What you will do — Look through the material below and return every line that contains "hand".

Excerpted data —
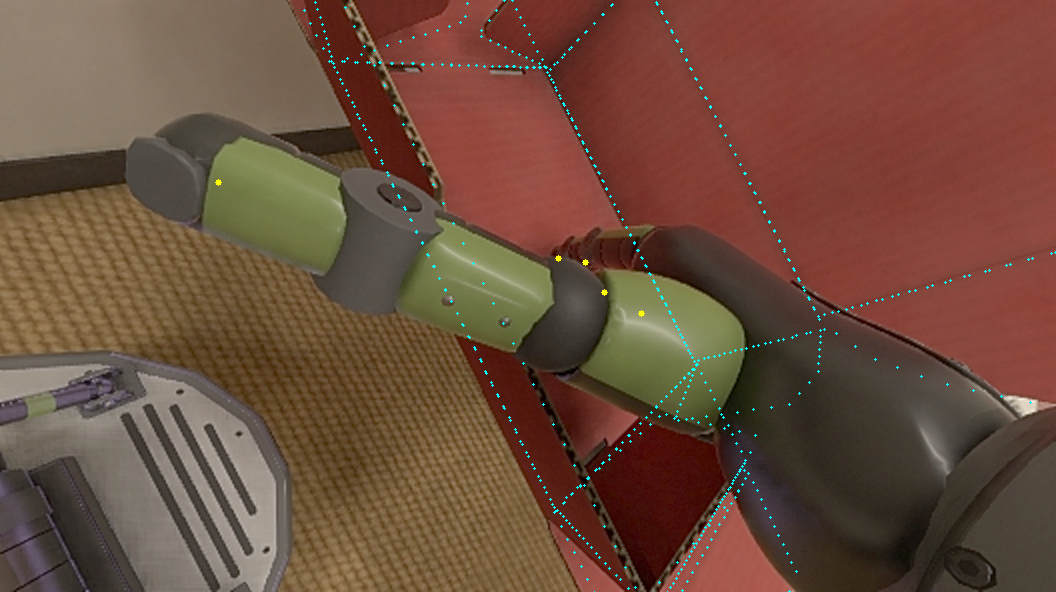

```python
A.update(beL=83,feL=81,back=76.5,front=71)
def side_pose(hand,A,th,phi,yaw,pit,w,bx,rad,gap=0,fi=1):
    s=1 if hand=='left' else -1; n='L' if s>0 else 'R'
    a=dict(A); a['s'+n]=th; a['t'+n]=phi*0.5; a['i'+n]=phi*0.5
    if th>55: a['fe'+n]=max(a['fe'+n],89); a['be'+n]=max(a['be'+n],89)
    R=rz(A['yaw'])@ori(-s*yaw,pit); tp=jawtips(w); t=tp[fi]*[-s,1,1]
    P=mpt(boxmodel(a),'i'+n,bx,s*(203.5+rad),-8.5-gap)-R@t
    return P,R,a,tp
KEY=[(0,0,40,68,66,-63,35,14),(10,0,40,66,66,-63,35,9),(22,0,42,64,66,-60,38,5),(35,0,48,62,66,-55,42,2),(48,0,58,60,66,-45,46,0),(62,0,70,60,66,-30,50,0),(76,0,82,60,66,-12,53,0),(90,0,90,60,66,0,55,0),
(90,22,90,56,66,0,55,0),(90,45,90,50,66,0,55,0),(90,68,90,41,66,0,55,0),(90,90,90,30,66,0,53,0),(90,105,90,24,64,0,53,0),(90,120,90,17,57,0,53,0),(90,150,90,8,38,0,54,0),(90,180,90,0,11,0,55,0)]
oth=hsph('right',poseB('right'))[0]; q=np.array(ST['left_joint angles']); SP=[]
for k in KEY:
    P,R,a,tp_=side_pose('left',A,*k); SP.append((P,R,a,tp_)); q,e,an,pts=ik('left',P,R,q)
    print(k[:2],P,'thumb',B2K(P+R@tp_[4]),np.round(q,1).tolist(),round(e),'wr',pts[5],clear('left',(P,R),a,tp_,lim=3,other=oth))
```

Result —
def side_pose(hand,A,th,phi,yaw,pit,w,bx,rad,gap=0,fi=1):
    s=1 if hand=='left' else -1; n='L' if s>0 else 'R'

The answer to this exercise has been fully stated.